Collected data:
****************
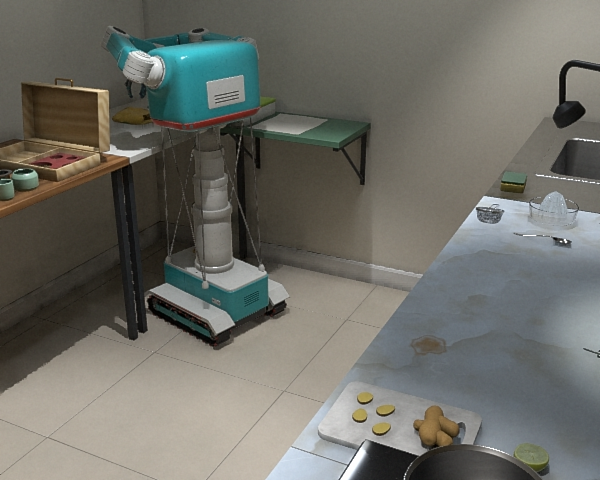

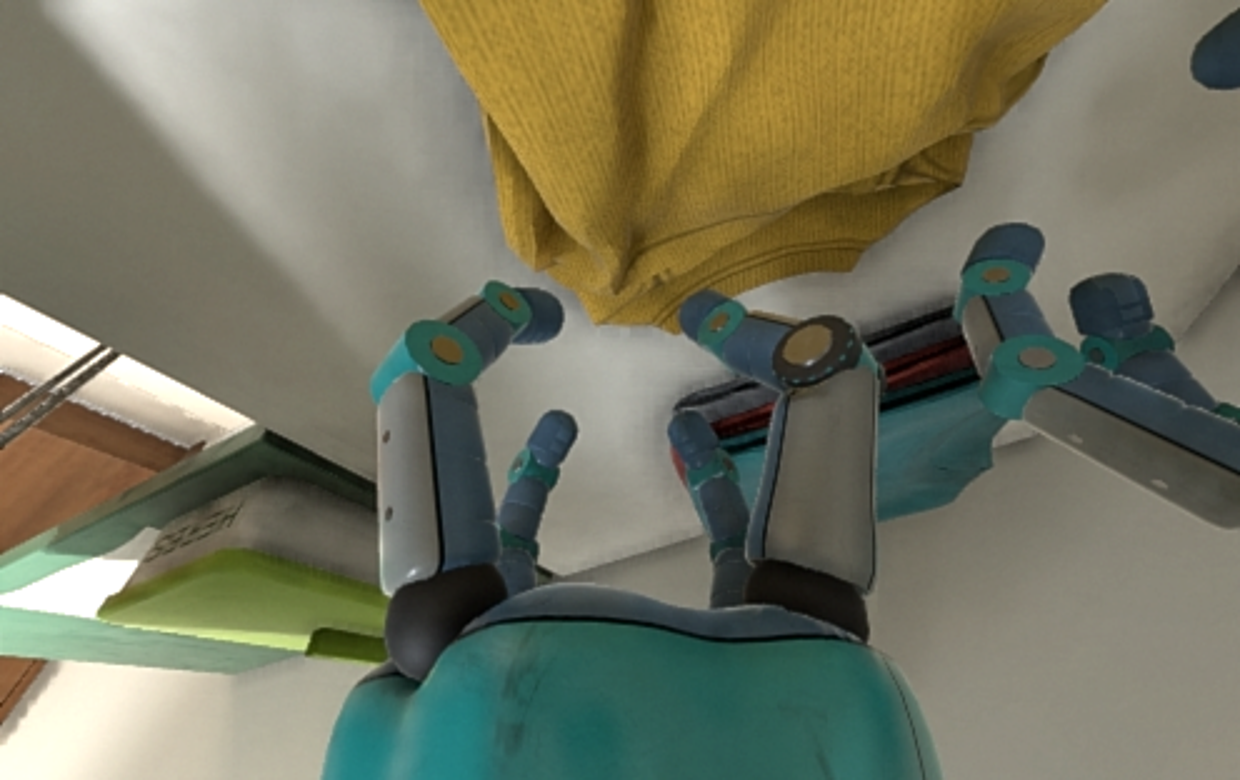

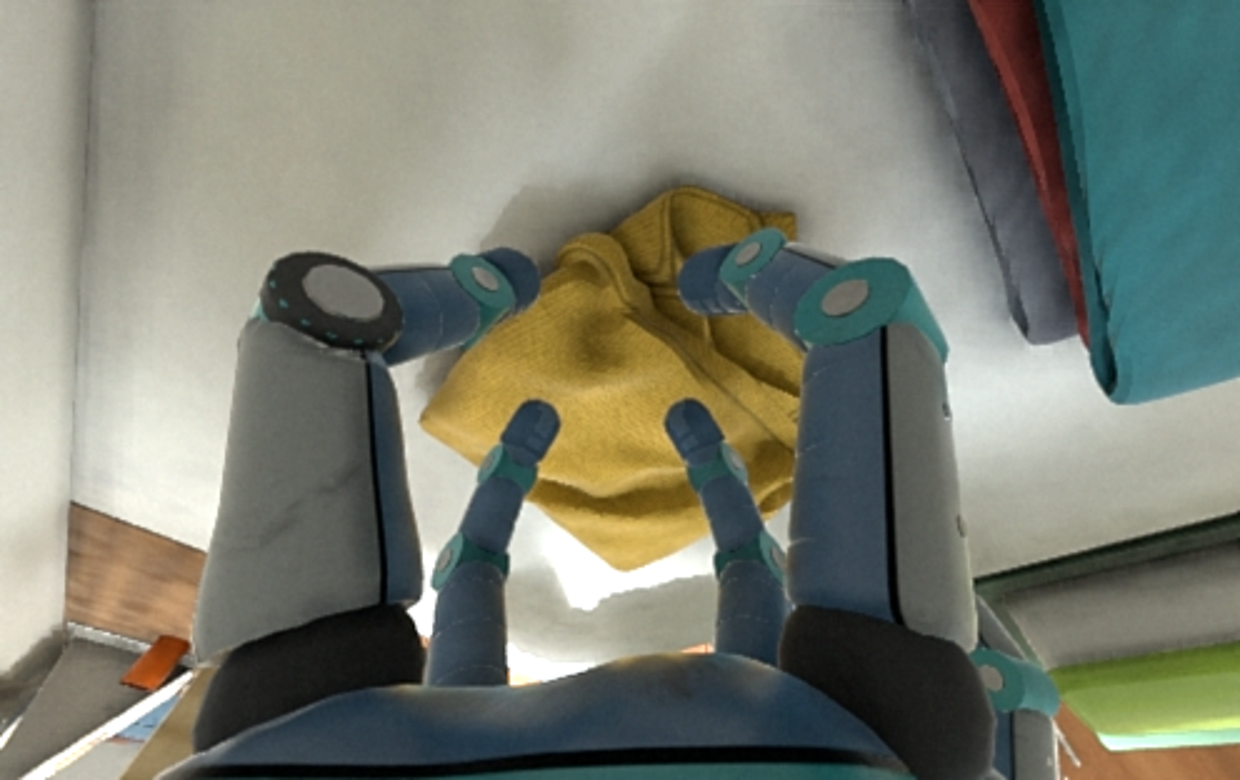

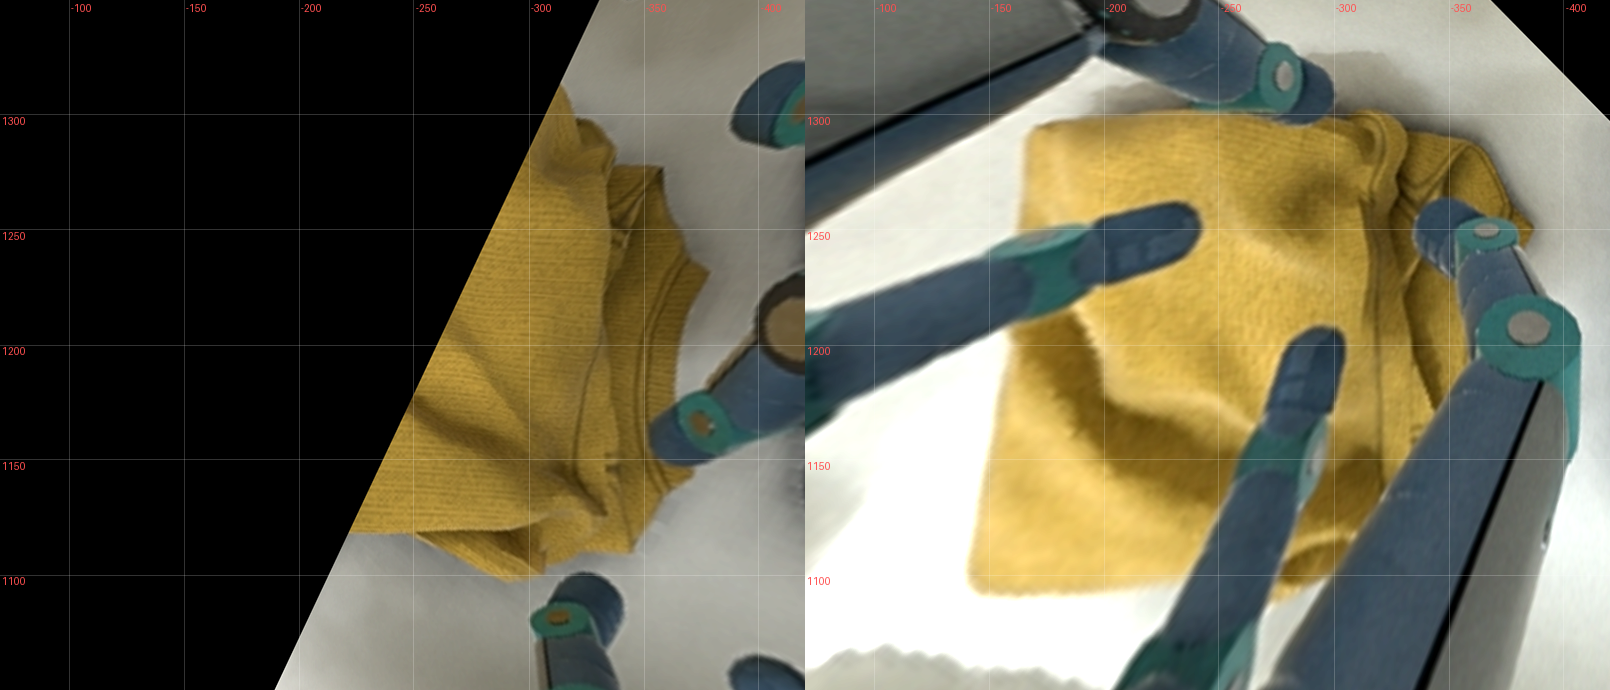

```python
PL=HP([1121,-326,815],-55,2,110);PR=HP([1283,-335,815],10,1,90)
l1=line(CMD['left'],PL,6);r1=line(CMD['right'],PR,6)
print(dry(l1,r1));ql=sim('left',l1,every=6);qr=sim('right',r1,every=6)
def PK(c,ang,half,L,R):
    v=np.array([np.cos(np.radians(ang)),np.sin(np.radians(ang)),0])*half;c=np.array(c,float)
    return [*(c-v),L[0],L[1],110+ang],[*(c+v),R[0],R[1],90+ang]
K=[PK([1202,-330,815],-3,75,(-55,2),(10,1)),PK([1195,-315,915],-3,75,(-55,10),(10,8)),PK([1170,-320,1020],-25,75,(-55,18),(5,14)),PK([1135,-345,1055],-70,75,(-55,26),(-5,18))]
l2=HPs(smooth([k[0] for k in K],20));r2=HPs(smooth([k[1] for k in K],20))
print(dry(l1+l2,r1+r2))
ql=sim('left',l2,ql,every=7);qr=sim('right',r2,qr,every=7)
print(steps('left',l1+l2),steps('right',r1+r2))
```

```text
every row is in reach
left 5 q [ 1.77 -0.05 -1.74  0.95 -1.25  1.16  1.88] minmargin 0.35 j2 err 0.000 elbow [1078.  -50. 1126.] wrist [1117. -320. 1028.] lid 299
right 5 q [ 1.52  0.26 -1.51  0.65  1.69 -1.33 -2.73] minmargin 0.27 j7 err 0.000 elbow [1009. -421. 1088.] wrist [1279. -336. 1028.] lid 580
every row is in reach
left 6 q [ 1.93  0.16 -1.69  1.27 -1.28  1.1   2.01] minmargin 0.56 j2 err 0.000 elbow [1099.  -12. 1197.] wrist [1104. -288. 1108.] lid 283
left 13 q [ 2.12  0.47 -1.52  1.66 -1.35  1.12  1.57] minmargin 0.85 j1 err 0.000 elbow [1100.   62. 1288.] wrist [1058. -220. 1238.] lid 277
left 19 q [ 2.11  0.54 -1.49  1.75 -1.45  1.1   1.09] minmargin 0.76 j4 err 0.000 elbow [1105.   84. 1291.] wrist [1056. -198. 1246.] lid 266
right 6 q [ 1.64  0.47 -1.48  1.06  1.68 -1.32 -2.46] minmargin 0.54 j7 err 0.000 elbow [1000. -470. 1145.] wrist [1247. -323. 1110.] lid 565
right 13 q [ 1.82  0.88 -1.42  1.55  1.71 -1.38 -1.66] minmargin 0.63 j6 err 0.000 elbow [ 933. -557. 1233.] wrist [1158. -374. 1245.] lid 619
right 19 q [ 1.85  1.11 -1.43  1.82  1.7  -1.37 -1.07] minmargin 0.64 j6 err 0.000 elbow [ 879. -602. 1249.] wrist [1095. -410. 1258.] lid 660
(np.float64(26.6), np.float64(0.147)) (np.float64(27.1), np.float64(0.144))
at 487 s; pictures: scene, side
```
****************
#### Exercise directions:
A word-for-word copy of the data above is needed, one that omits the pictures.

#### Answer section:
```python
PL=HP([1121,-326,815],-55,2,110);PR=HP([1283,-335,815],10,1,90)
l1=line(CMD['left'],PL,6);r1=line(CMD['right'],PR,6)
print(dry(l1,r1));ql=sim('left',l1,every=6);qr=sim('right',r1,every=6)
def PK(c,ang,half,L,R):
    v=np.array([np.cos(np.radians(ang)),np.sin(np.radians(ang)),0])*half;c=np.array(c,float)
    return [*(c-v),L[0],L[1],110+ang],[*(c+v),R[0],R[1],90+ang]
K=[PK([1202,-330,815],-3,75,(-55,2),(10,1)),PK([1195,-315,915],-3,75,(-55,10),(10,8)),PK([1170,-320,1020],-25,75,(-55,18),(5,14)),PK([1135,-345,1055],-70,75,(-55,26),(-5,18))]
l2=HPs(smooth([k[0] for k in K],20));r2=HPs(smooth([k[1] for k in K],20))
print(dry(l1+l2,r1+r2))
ql=sim('left',l2,ql,every=7);qr=sim('right',r2,qr,every=7)
print(steps('left',l1+l2),steps('right',r1+r2))
```

```text
every row is in reach
left 5 q [ 1.77 -0.05 -1.74  0.95 -1.25  1.16  1.88] minmargin 0.35 j2 err 0.000 elbow [1078.  -50. 1126.] wrist [1117. -320. 1028.] lid 299
right 5 q [ 1.52  0.26 -1.51  0.65  1.69 -1.33 -2.73] minmargin 0.27 j7 err 0.000 elbow [1009. -421. 1088.] wrist [1279. -336. 1028.] lid 580
every row is in reach
left 6 q [ 1.93  0.16 -1.69  1.27 -1.28  1.1   2.01] minmargin 0.56 j2 err 0.000 elbow [1099.  -12. 1197.] wrist [1104. -288. 1108.] lid 283
left 13 q [ 2.12  0.47 -1.52  1.66 -1.35  1.12  1.57] minmargin 0.85 j1 err 0.000 elbow [1100.   62. 1288.] wrist [1058. -220. 1238.] lid 277
left 19 q [ 2.11  0.54 -1.49  1.75 -1.45  1.1   1.09] minmargin 0.76 j4 err 0.000 elbow [1105.   84. 1291.] wrist [1056. -198. 1246.] lid 266
right 6 q [ 1.64  0.47 -1.48  1.06  1.68 -1.32 -2.46] minmargin 0.54 j7 err 0.000 elbow [1000. -470. 1145.] wrist [1247. -323. 1110.] lid 565
right 13 q [ 1.82  0.88 -1.42  1.55  1.71 -1.38 -1.66] minmargin 0.63 j6 err 0.000 elbow [ 933. -557. 1233.] wrist [1158. -374. 1245.] lid 619
right 19 q [ 1.85  1.11 -1.43  1.82  1.7  -1.37 -1.07] minmargin 0.64 j6 err 0.000 elbow [ 879. -602. 1249.] wrist [1095. -410. 1258.] lid 660
(np.float64(26.6), np.float64(0.147)) (np.float64(27.1), np.float64(0.144))
at 487 s; pictures: scene, side
```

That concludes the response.